The objective of health insurance reform should be to get people to obtain coverage with guaranteed renewability before they become high risk, writes Mark V. Pauly of the Wharton School of Business at the University of Pennsylvania. One step in this direction would be to add guaranteed renewability for coverage of a worker’s family to small-group insurance. Another would be to implement strong incentives for obtaining coverage before one gets sick. Some of these could be carrots, such as larger subsidies for low-risk people to get them to buy in. Others could be sticks, such as increased premiums for people who decline coverage until they become high risk. The establishment of high-risk pools, adequately subsidized by general taxes but with higher-than-standard premiums and moderately limited coverage, may be all that is needed to get nearly everyone to do the right thing.

More On Buying Health Insurance Across State Lines

I’ve expressed a real lack of enthusiasm for the Republican proposal that Congress should pass a law allowing groups to go jurisdiction-shopping for health insurance, especially in the absence of eliminating the prejudice against individual ownership of health insurance.

One correspondent chided me for allowing states’ “geographic monopolies” to stand in the way of competition. But isn’t that a fundamental characteristic of a state — that it has a monopoly over state laws within its own boundaries? If you don’t like it, vote in a new legislature or move to another state. I live in California, where personal income taxes are way too high and harmful to our welfare. But I’ve never heard a Republican politician propose that Congress pass a law allowing individuals to choose which state’s rate of income tax they pay, so Californians could opt to pay zero income tax by choosing Florida’s tax rates.

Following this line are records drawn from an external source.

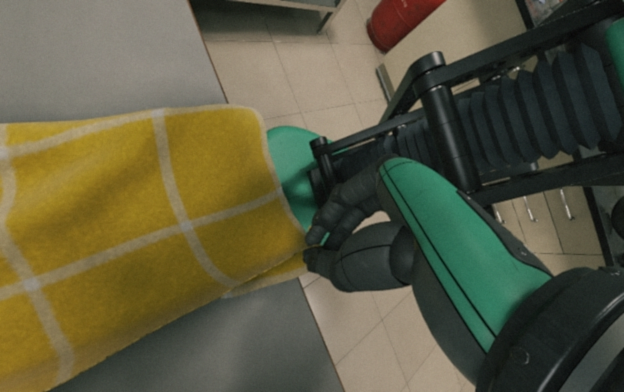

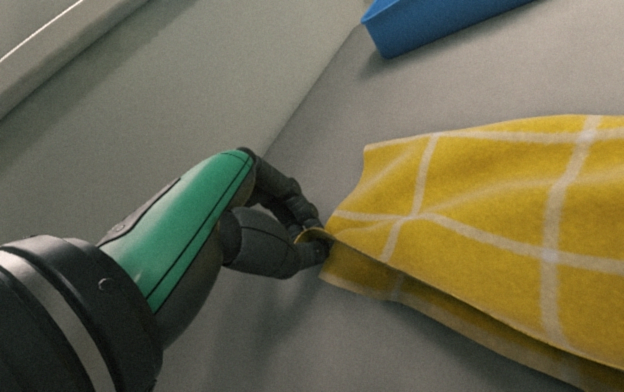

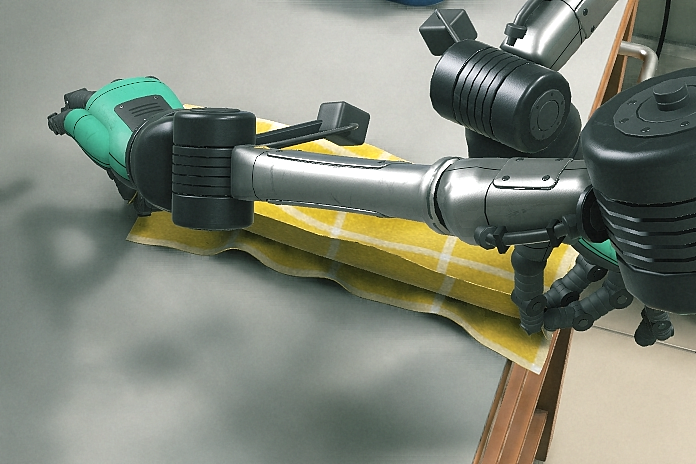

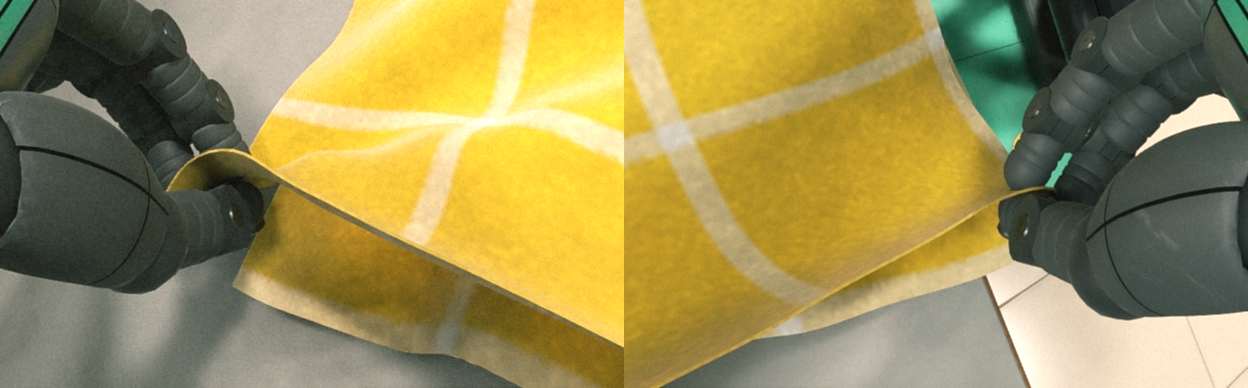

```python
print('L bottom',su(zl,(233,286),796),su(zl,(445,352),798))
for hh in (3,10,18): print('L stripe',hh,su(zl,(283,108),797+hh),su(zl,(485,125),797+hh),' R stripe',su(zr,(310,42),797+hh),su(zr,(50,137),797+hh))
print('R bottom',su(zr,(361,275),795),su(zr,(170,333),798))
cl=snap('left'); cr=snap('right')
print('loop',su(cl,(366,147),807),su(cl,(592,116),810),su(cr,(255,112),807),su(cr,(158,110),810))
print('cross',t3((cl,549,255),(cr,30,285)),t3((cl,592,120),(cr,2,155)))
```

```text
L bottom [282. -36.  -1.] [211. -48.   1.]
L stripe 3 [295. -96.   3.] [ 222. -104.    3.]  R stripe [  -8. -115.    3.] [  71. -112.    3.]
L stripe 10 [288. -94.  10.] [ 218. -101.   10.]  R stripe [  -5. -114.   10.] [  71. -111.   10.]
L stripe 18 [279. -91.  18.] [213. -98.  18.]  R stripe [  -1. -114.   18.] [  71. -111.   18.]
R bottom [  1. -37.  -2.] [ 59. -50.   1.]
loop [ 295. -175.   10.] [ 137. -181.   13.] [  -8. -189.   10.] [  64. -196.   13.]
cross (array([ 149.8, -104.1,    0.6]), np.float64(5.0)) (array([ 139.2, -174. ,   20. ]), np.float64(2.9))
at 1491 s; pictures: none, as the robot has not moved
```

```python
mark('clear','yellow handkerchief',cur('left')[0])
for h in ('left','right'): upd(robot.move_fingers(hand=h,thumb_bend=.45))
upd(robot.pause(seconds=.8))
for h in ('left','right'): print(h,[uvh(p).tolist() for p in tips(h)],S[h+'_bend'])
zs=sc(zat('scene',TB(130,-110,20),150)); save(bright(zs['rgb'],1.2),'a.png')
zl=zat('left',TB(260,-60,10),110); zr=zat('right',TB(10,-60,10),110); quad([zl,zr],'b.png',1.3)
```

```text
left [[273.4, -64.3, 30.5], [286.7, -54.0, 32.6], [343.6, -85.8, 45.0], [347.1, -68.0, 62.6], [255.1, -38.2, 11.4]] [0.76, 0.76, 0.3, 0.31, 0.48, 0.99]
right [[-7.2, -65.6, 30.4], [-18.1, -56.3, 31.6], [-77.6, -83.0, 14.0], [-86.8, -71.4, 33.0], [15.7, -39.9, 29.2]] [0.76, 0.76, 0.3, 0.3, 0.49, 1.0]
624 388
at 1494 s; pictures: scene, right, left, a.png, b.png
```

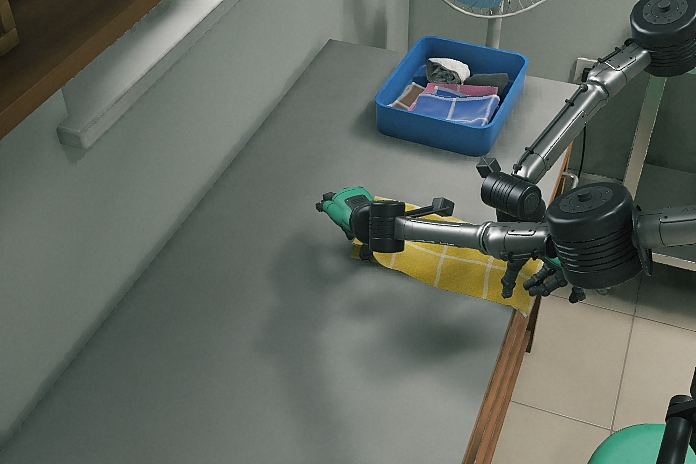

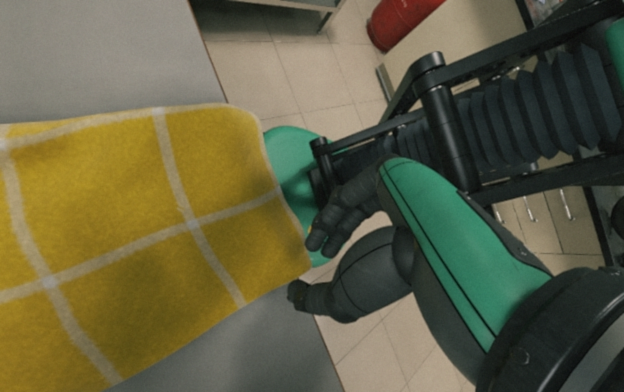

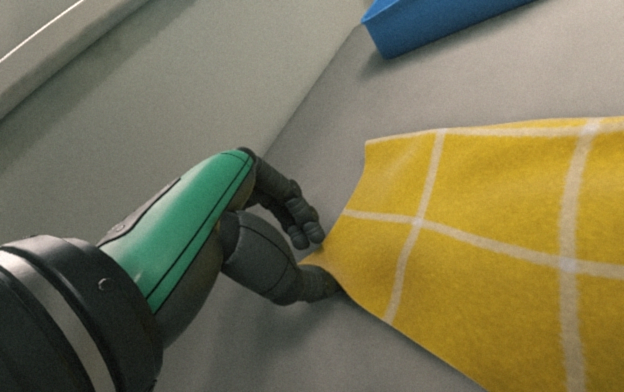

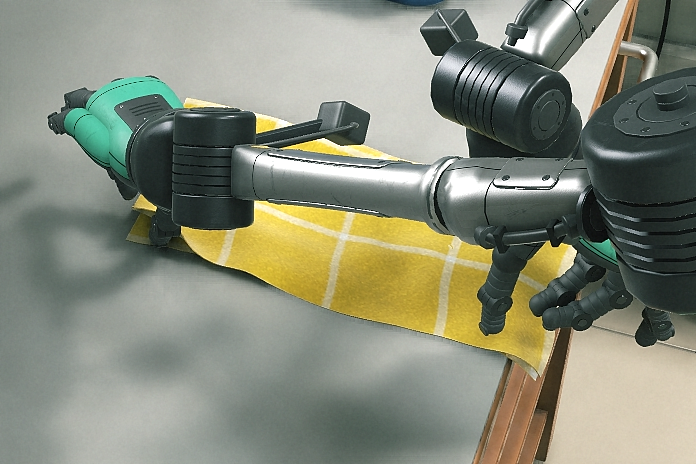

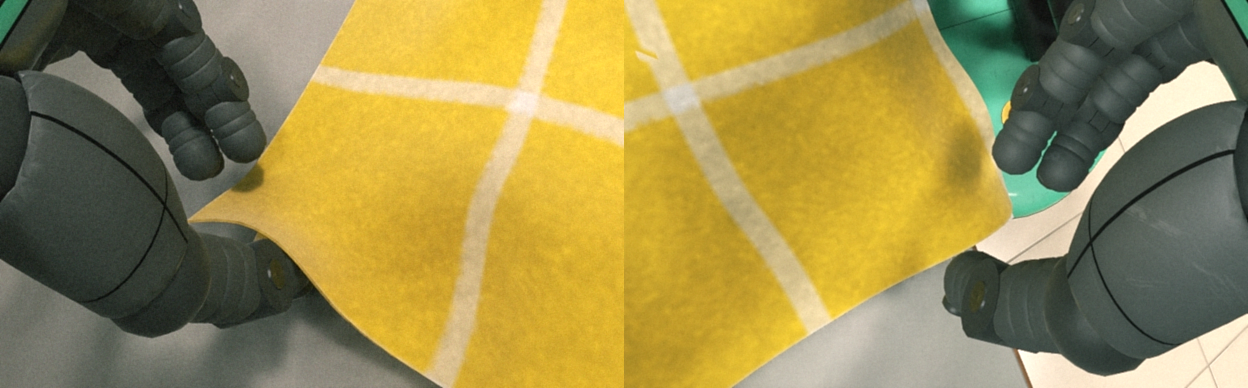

In any case, this is irrelevant: States can just go ahead and allow interstate purchasing of health insurance themselves. Here’s a bill in Washington State to allow just that; and here’s one in Georgia. So, just get on with it. There’s no need to wait for Congress to act.

What to Do About Preexisting Conditions: 10 Ideas

“Most of the time,” says John Goodman, “the problem of preexisting conditions arises precisely because health insurance isn’t portable.” Making insurance portable is the first of ten recommendations he makes in a short commentary on what to do about preexisting conditions.

Government Partly Responsible for 39% Insurance Hike

Insurance companies have done enough on their own to invite populist vengeance, which President Obama and other politicians are all too eager to manipulate. But laws governing insurance help contribute to the need for the recent 39% increase that Anthem Blue Cross announced.